“What is expressed by [Joan Mitchell’s] work—which is private, vulnerable, full of the energy of madness and genius, elegance and unparalleled physical intensity—are those primal forces found in the natural world which provide us with the metaphors for our own existence” (M. Tucker, Joan Mitchell, New York, 1974, p. 16).
Joan Mitchell’s exhilarating Untitled is a powerful work from a pivotal moment in her career, an example of her own vital and extraordinary style of Abstract Expressionism. Neutral edges of sweeping ground, worked, worn and rubbed, constitute a backdrop of variegated pale tonalities that barely contain the explosive colors hurtling outward from the vivid tangle of brushwork at the core of the canvas. The white expanses of layered veils of paint project a receptive mood, setting off the storminess at the center of the painting. Calm and strife, order and conflict reside in exhilarating tension in Untitled, a trademark feature of Mitchell’s art. The handling of paint conveys a tangible, tactile impression, and the work demonstrates the artist’s supreme management of color, composition, emotion, and brushwork, as well as her ability to balance spontaneity and control. The light ground becomes the context for a wonderfully varied range of methods of applying oil paint, from lines traced with an almost dry brush, to broad slabs of single hues, to vigorous slashes and strokes, to rich impastos made up of thick tonal admixtures that appear to have been prepared directly on the canvas, right in the midst of the action of painting. Mitchell’s paintings set line free to pursue an abstract language of gesture, rather than a literal representation of landscape or nature. Mitchell translates powerful emotions into vivid color, luminous open space and charged volume.

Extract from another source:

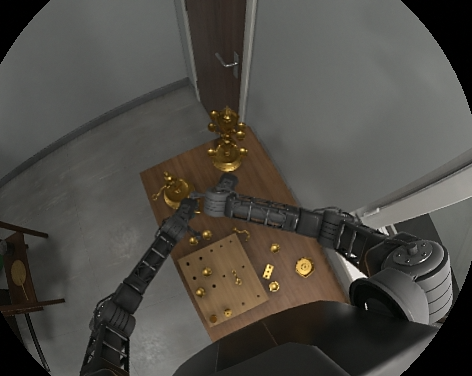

The surface of the canvas is vigorously alive, projecting the many diverse possibilities green, brown, and red shadings offer. Her brushstrokes and lines convey the appearance of having been executed with great speed, but this is deceptive; in fact, the gestures, lines and shapes were actually built-up slowly, methodically, and carefully as Mitchell constructed her surfaces deliberately, standing back to study them as they progressed moment-by-moment. Mitchell uses the canvas surface to explore sets of oppositions: light and dark; warm and cool; gravity and uplift. The artist opens up her process to the viewer, the varied applications of paint, from subtle washes to thick applications of pure color, build tension and symmetry. "Most of the works of 1960-1961 present an array of contrasts; broad robust strokes of vivid and deep colors concentrated at the center are played against delicate trailing lines of shimmering whites and high-keyed tones that dart inward from the thinly painted and stained surrounding areas" (J. Bernstock, Joan Mitchell, New York, 1988, p. 57). Mitchell uses a powerful language of gesture, which sometimes takes the form of single lines and sometimes of thickly-applied, densely-shaped masses, her choices of color oftentimes suggesting shadowy darkness, sometimes intensely vivid, sunlit landscapes, with a wide range of colors and lighting effects in between the two extremes.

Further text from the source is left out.